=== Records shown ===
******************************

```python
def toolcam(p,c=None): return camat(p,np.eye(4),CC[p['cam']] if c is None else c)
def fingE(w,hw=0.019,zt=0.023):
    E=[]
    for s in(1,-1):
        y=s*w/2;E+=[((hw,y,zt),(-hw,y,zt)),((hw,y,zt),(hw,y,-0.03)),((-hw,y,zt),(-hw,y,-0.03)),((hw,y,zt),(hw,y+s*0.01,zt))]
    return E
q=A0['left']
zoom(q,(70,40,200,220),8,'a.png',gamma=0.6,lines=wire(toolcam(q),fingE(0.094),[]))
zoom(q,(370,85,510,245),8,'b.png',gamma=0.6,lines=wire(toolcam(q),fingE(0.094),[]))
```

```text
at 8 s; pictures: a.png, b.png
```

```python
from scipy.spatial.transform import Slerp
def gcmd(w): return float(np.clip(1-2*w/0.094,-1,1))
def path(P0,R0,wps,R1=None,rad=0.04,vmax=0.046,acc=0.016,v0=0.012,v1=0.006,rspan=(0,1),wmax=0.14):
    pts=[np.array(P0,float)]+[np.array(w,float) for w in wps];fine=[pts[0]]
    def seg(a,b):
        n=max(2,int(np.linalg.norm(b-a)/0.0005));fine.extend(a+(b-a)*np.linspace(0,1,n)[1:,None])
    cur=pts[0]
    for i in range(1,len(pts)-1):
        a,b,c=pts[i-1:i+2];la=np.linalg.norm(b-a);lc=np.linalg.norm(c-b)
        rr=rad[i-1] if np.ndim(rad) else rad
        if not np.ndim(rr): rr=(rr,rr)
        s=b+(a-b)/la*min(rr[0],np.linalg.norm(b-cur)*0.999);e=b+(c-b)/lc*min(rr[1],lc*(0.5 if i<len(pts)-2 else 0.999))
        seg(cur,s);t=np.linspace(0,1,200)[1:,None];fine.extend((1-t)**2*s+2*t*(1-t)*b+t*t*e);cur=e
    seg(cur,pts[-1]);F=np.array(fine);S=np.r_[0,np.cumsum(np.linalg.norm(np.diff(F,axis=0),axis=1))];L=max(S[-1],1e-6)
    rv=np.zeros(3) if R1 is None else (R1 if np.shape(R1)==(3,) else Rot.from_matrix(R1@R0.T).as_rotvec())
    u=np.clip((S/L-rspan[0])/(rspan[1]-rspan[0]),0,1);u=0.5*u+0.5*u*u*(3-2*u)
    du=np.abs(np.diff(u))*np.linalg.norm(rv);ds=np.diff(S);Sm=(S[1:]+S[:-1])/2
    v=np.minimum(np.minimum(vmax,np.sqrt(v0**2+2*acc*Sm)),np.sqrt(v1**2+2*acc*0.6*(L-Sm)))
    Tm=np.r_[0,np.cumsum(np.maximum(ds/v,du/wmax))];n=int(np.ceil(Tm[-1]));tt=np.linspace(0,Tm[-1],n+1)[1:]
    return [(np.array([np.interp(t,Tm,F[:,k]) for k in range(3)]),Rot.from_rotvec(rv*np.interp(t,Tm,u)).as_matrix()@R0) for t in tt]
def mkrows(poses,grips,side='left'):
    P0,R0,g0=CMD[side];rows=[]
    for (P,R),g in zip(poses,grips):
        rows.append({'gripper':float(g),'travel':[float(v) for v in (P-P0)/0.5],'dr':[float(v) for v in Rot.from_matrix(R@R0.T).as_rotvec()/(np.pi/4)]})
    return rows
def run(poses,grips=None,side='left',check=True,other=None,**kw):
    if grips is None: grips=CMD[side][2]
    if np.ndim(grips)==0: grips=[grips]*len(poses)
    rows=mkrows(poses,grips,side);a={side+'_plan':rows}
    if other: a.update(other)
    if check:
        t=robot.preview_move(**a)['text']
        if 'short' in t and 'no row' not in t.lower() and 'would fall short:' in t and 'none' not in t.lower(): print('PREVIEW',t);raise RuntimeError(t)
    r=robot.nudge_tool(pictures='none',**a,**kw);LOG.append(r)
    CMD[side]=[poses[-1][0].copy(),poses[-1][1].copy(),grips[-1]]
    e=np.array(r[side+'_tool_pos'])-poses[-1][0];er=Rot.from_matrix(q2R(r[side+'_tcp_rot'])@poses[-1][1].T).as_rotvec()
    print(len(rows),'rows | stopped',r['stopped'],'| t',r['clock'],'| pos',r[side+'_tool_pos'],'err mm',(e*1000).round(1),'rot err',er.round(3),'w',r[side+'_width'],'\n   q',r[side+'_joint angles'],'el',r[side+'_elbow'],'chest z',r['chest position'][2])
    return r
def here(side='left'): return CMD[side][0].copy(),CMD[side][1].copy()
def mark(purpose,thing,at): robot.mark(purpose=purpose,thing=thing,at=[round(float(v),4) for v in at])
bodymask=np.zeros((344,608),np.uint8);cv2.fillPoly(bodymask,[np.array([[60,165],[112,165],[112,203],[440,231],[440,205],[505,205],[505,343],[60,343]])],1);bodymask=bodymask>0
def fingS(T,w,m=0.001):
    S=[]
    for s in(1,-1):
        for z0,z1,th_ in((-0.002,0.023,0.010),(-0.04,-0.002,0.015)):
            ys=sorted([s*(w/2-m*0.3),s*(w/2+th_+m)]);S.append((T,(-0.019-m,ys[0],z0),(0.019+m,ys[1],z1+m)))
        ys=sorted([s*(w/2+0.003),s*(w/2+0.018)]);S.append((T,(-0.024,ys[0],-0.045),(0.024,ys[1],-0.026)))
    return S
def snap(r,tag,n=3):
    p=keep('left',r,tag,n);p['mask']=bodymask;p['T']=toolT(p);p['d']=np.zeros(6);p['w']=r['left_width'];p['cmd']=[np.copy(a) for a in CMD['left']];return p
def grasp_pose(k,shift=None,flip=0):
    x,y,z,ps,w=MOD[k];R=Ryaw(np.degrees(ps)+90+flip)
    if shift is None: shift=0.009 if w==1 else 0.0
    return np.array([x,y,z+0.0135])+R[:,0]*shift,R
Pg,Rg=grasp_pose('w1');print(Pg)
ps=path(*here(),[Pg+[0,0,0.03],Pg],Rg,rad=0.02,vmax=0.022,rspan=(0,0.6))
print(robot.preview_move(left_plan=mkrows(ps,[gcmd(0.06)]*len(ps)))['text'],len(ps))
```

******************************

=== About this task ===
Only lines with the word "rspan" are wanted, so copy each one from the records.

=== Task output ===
def path(P0,R0,wps,R1=None,rad=0.04,vmax=0.046,acc=0.016,v0=0.012,v1=0.006,rspan=(0,1),wmax=0.14):
    u=np.clip((S/L-rspan[0])/(rspan[1]-rspan[0]),0,1);u=0.5*u+0.5*u*u*(3-2*u)
ps=path(*here(),[Pg+[0,0,0.03],Pg],Rg,rad=0.02,vmax=0.022,rspan=(0,0.6))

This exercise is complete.